People v. Applied Card Systems, Inc., --- N.Y.S.2d ----, 2005 WL 3204376 (N.Y.A.D. 3 Dept.)
Though better-known for pursuing investigations against Wall Street and major record companies, Attorney General Eliot Spitzer also goes after more run-of-the-mill violations of New York’s consumer protection laws. Cross Country Bank offers credit cards to consumers who have difficulty getting credit; Applied Card Systems services the bank’s accounts and collects from delinquent accounts. The state alleged that the respondents engaged in deceptive representations about how much credit would be available (representing that the credit limit would be up to $2500 when often the limits were less than $400); charged $150 in fees immediately on opening the account (further decreasing the available credit); led consumers into a downward spiral of interest, late fees and over-limit penalties; enrolled consumers into virtually useless third-party membership programs for additional fees without properly letting them know that they didn’t have to enroll to get the credit card and that the programs didn’t offer many of the described benefits to New Yorkers; and harassed consumers with delinquent accounts by, among other things, lying about callers’ identities to get consumers on the phone, calling consumers at work after having been told not to do so, using obscene and abusive language, and making unauthorized debits from consumers’ checking accounts.
The appellate court upheld an injunction against these activities. The ruling on the advertised credit limits is a standard application of the principle that advertising should reflect likely or ordinary results rather than unusual results, at least in the absence of disclosure that results are unusual. Cross Country Bank’s attempt to solve the problem with disclosure was unavailing since the disclosure was on the second page of its terms and conditions, in the same (presumably teensy) typeface as the rest of the text, and in any event respondent’s telemarketers deliberately obfuscated in their pitches to consumers.
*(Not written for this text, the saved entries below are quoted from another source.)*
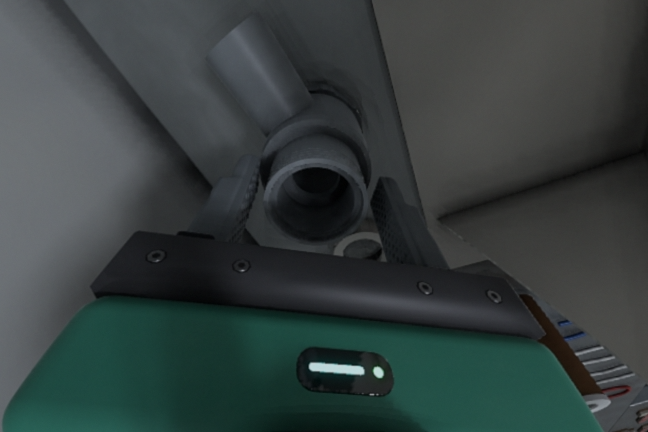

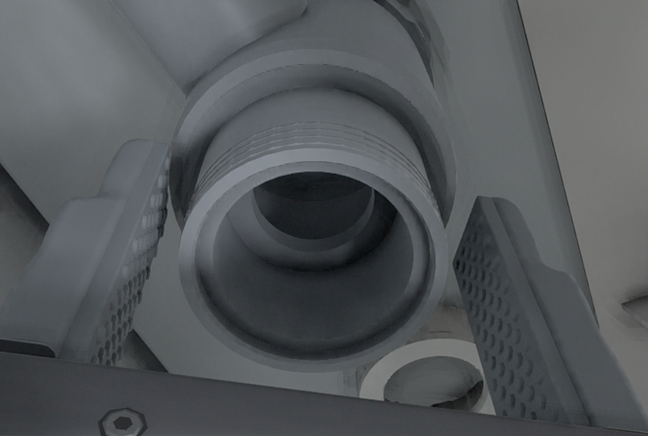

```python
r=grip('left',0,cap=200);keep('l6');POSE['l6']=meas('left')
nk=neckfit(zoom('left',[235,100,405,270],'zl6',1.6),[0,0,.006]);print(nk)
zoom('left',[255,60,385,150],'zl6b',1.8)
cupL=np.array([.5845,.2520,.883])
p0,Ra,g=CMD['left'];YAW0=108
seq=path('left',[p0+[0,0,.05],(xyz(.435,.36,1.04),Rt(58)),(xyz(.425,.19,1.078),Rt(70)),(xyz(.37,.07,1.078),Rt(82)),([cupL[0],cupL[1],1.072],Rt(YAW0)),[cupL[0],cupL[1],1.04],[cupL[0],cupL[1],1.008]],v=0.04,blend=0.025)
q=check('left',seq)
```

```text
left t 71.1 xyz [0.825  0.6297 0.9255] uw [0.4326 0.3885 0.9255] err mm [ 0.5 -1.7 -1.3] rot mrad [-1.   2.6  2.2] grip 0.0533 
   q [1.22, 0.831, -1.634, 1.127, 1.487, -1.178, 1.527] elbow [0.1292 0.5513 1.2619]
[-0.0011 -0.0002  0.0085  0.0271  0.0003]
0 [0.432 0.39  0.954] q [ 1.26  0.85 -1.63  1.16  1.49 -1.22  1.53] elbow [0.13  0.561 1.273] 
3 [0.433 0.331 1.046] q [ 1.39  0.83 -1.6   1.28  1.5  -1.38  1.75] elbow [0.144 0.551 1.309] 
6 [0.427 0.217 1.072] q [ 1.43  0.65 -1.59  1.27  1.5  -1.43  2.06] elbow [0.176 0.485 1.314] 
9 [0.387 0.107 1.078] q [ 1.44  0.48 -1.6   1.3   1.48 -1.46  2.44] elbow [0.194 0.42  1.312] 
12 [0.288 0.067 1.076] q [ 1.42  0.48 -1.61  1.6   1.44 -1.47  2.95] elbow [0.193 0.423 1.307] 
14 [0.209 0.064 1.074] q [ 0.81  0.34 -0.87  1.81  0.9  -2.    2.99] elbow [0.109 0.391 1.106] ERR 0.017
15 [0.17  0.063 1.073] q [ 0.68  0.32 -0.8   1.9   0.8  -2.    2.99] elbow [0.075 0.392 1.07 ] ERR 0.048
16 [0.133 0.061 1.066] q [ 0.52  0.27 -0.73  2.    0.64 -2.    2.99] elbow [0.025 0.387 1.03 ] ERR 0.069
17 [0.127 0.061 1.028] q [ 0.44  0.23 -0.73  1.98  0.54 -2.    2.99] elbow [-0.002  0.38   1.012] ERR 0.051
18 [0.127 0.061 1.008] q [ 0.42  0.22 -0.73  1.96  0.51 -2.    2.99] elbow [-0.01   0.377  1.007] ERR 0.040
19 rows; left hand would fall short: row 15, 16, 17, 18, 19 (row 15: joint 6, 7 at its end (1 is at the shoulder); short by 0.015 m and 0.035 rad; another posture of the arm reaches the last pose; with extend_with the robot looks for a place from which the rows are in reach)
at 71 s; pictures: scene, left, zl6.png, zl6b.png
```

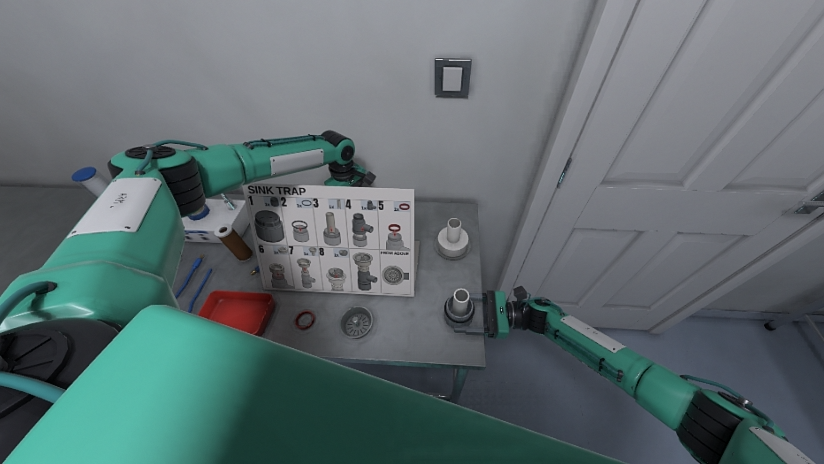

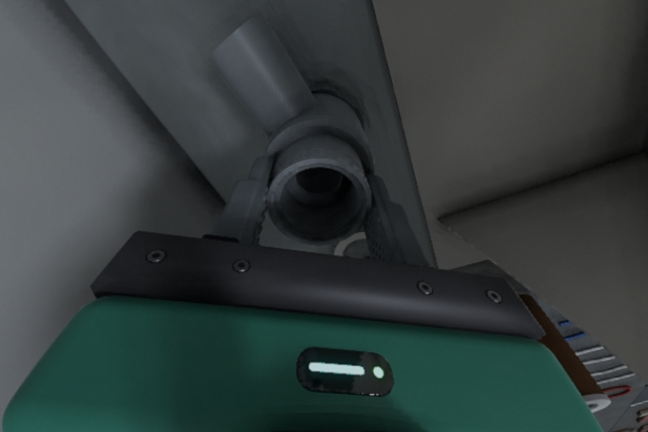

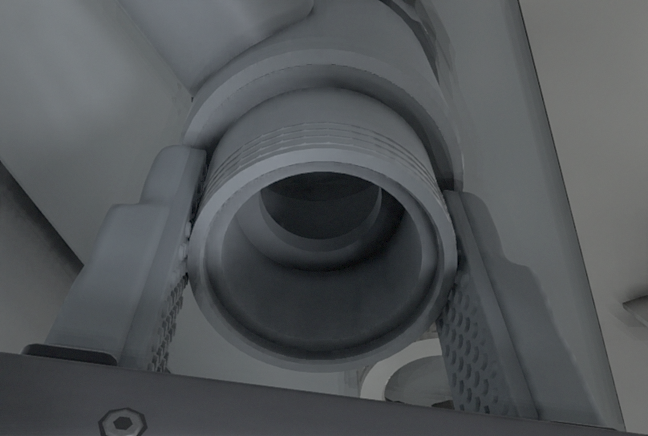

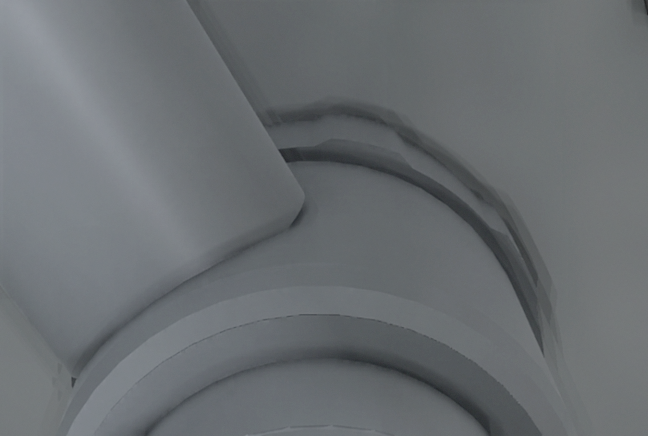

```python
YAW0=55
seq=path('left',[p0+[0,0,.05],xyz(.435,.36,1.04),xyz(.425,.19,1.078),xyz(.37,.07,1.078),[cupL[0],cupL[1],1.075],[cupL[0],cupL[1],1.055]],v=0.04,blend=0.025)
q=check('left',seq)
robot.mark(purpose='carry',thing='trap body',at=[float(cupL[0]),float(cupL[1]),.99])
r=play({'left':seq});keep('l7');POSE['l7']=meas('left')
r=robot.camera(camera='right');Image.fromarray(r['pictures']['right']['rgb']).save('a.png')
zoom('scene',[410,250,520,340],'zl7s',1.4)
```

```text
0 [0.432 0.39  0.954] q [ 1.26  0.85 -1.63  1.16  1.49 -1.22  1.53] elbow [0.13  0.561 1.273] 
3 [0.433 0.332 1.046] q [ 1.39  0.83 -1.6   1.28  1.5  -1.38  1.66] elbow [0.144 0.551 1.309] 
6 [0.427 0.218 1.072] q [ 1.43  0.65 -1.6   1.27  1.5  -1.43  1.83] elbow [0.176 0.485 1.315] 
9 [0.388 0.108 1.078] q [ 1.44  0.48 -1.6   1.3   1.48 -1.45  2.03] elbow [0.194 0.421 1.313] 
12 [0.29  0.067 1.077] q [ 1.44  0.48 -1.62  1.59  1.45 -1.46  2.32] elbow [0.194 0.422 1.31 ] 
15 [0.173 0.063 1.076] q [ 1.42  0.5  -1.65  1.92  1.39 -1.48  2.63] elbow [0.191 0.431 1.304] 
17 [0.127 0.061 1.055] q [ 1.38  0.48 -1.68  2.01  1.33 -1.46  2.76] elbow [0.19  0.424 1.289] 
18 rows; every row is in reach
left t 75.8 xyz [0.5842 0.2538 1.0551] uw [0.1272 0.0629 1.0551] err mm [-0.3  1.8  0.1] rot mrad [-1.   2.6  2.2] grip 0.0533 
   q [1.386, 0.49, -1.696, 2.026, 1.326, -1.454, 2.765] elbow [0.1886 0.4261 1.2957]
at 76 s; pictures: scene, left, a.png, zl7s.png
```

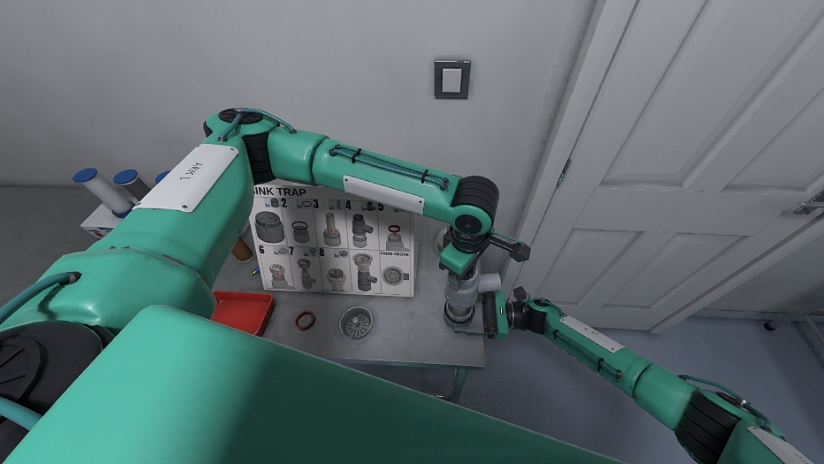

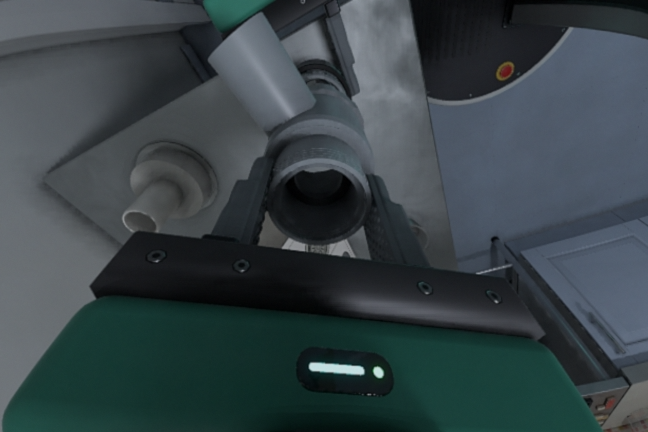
Respondents submitted an affidavit a private consultant who reviewed the terms of the solicitation from December 2001, categorizing the disclosure as "unsurpassed in the industry," but the court was unimpressed by the industry’s standards, since reasonable consumers would be misled to believe that the “up to $2500” prominently displayed on the solicitation was representative of what consumers would receive.
The most interesting aspect of the case to me is the claim that the Federal Truth-in-Lending Act (see 15 USC § 1601 et seq.) preempts consumer protection claims because the adequacy of Cross Country Bank’s disclosures is within the exclusive province of TILA. The implementing regulations state that state-law disclosure requirements are preempted to the extent inconsistent with TILA, see 12 C.F.R. 226.28[d], except that state laws prohibiting unfair or deceptive acts or practices aren’t preempted. Does that mean that any characterization of a disclosure as unfair or deceptive is enough to avoid preemption? In that case, why can’t states just put their inconsistent disclosure requirements in their UCLs? Or would preemption only be avoided if the state proceeded under the general “unfair or deceptive” provision and not under a law conclusively finding that specified disclosures/failures to disclose are unfair and deceptive? In any event, the court found that the deceptive conduct here fell under the UCL, which was not preempted.